La mésentente demeure sur la question de l’Etat de droit et des valeurs démocratiques mais ce différend, aussi grave soit-il, n’empêche pas d’avancer dans l’intérêt mutuel. L’intérêt de l’Europe est bien de mettre en œuvre l’ambitieux plan de relance adopté il y a quelques mois qui prévoit, pour la première fois, une mutualisation de la dette, franchissant un pas décisif dans l’approfondissement de la solidarité européenne. C’est une date historique pour l’unité de l’Europe ou, au moins, le signe d’une embellie dans le ciel nuageux de l’idéal européen.
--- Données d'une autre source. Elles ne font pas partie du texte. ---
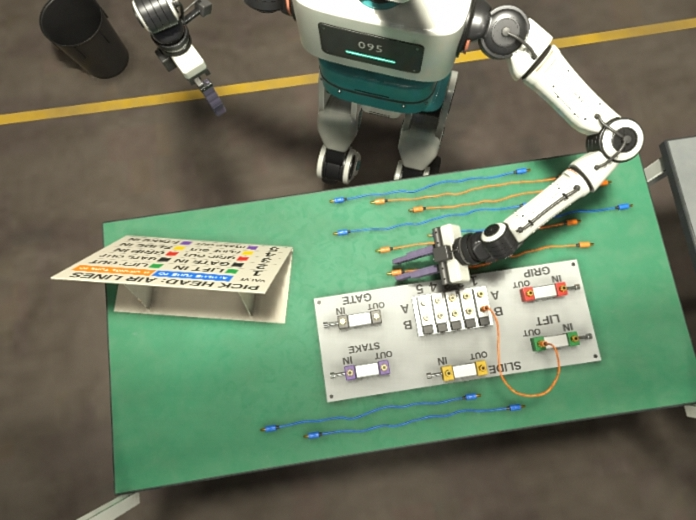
Mais la principale embellie vient sans doute de la façon dont l’Union européenne a affronté la crise du coronavirus dans un souci de concertation et de coordination entre les Etats membres. Cela n’avait pas bien commencé, les gouvernements européens réagissant d’abord en ordre dispersé. La présidente de la Commission, Ursula von der Leyen, appuyée par la plupart des dirigeants européens, a compris le danger. Elle a su prendre la main pour organiser une riposte commune, en particulier pour approvisionner l’ensemble de l’Europe en vaccins, après que l’Agence européenne du médicament a donné son aval. Symbolique a été le choix d’une date commune pour le lancement des campagnes de vaccination dans les vingt-sept pays, le Royaume-Uni ayant, comme d’habitude, fait bande à part pour être le premier dans la course à la vaccination.

Dans le domaine sanitaire, qui relève pourtant principalement de la compétence des Etats membres, « l’Europe, comme l’a dit le commissaire européen Thierry Breton dans un entretien au Journal du Dimanche, a pris son destin en main » pour faire face aux besoins, en masques, en respirateurs et enfin en vaccins. « Face à l’ampleur de la pandémie, les pays ont souhaité plus de coordination sous l’égide de la Commission Von der Leyen », ajoute-t-il. Sollicitée, l’Union européenne a répondu présente. Là aussi, comme sur le plan de relance, « la solidarité a primé », constate le commissaire européen.